The Arun is the largest trans-Himalayan river passing through Nepal and also has the greatest snow and ice-covered area of any Nepalese river basin. The Arun drains more than half of the area contributing to the Sapta Koshi river system but provides only about a quarter of the total discharge. This apparent contradiction is caused by the location of more than 80 percent of the Arun's drainage area in the rain shadow of the Himalayas. Average annual rainfall in Tibet is about 300 mm.
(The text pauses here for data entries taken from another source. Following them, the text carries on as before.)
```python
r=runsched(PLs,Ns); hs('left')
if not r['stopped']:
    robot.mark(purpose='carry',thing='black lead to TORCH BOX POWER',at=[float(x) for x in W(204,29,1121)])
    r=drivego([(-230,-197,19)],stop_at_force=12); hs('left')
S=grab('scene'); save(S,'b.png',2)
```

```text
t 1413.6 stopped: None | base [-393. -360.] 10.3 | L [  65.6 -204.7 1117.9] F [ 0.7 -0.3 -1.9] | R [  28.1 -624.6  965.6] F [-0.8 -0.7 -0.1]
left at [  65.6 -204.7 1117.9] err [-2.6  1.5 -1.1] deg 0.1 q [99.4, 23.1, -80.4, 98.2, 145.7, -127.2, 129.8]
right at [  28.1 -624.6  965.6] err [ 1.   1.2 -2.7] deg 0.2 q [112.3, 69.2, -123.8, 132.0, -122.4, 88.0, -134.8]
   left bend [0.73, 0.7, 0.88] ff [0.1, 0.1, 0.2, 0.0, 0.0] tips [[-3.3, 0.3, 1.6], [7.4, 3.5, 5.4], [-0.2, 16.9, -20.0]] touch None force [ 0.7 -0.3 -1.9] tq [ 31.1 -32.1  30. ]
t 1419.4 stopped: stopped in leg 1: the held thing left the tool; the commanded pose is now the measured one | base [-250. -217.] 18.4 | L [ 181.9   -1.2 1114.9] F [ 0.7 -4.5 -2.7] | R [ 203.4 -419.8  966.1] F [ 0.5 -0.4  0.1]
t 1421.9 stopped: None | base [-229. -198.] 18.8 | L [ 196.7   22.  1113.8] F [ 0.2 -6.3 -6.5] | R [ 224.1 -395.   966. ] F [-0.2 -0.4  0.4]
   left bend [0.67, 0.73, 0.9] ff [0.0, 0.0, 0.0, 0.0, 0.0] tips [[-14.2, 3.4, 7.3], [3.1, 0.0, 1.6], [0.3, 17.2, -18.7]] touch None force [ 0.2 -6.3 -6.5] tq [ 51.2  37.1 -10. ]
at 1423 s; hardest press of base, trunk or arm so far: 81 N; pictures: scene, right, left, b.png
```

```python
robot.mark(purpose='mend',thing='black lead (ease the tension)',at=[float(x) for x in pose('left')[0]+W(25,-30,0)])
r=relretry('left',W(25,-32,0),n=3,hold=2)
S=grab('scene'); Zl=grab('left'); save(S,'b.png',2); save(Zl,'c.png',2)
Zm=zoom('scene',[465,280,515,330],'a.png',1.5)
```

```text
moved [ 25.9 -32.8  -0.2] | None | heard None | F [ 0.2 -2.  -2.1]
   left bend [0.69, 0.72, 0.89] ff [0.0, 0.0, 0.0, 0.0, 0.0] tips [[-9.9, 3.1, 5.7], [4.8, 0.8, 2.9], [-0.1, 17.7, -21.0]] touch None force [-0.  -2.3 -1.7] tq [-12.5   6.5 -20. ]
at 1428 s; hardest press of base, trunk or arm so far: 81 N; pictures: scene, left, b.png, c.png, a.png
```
The river leaves the Tibet region at a height of about 3500 m and crosses the main Himalayan ranges. Leaving their rain shadow, the river's flow increases substantially in the monsoonal climate of east Nepal. The landscape south of the border tends to be steep with less than 15 percent of the area having a sustained slope of less than 15° and is strongly dissected by stream channels. Many of the hill slopes are structurally unstable, and the region is seismically active. The August 1988 Nepal earthquake, with an epicentre around 50 km south of the Arun basin, had a moment magnitude of 6.9 and resulted in more than 100 deaths in the basin alone.

The northern third of the Nepalese portion of the Arun basin supports a rich, though human-modified, forest of mixed hardwoods, Chir pine, fir, and rhododendron at elevations of over 1000 m. The vegetation in the southern two-thirds of the area has been extensively modified for subsistence agriculture. Most of the half million people in the Arun basin live in this southern area between 300 m and 1000 m in widely scattered villages near the slopes they farm.